Part 2: Milan Menswear Fall 2017 Collection Reviews
Okay, we admit it. We are not full on board with the more casual approach to men’s tailored clothing that is dominating these Menswear fall 2017 collections. We get that designers are responding to client preferences, but the message these collections are sending may be giving just a bit too much permission for dressing down. And, it seems we’re not alone. Over lunch with Cary Fetman, stylist for ABC’s “The Bachelor” he cautioned that “we are heading to a place where sloppiness is being accepted and that’s not okay.” We like to see guys in the beautifully tailored and structured men’s suits that give them that look of sophistication and power. And given the dressier leanings of women’s wear for the past few seasons, don’t we deserve to have the guys on our arms looking a little classier?
Menswear Fall 2017 Collections Continued
Fortunately, we are still seeing some of those clean, classic tailored looks. We even appreciate some of the fresh designer touches that are putting a more modern twist on the classics (though the bustier pant at Daks may have pushed things a bit too far.) . One of our favorite twists? Versace’s fitted suits with slightly flared trousers that featured little slashes at the bottom. Handled differently, the look might have been too redolent of a track pant, but here it managed to be crisp and fresh. But slouchy pants and loose-fitting jackets just aren’t our idea of a “suit”.
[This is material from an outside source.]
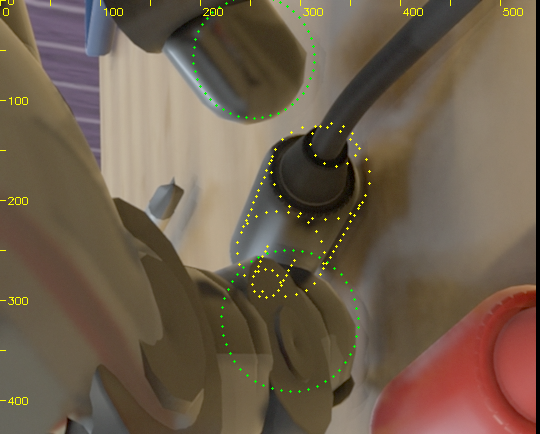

That being said, we do appreciate that designers are upping the luxury quotient for more casual sportswear and ath-leisure looks for fall 2017 menswear. Beautiful fabrics and tailoring have helped women to embrace this approach to casual dressing, giving it more polish and style. Now the guys will have the same opportunity. With so many great new luxurious sportswear and athletic looks there are simply no more excuses for wearing that favorite old sweatshirt with the holes when we go to lunch together. The ultimate sporty looks came from Thom Browne for Moncler Gamme Bleu. If you overlooked the rope theme that dominated his collection there were some examples of extraordinary tailoring on padded suits and long jackets.
It is interesting to note that in these uncertain times so many designers are looking back to the 70’s for inspiration. Prada’s departure from their trademark sleek, sophisticated styles was well placed in this collection of textured looks with leather and fur details and patch pockets that evoked the era. There was a sense of comfort in the familiarity and simplicity of these looks.
Versace’s response to the turbulence of late was a retreat from their trademark glitz and glam to the safety of blanket coats, lean, simple suits and shearlings. These were clothes that the average guy could easily understand.
Statement outerwear continues to dominate with large, enveloping blanket coats and robe coats, oversized parkas and plenty of big puffer coats. Plush shearling was worked into oversized collars, dramatic trims and great new silhouettes. And whether as accent, accessory or full garment designers played with fur’s creative possibilities.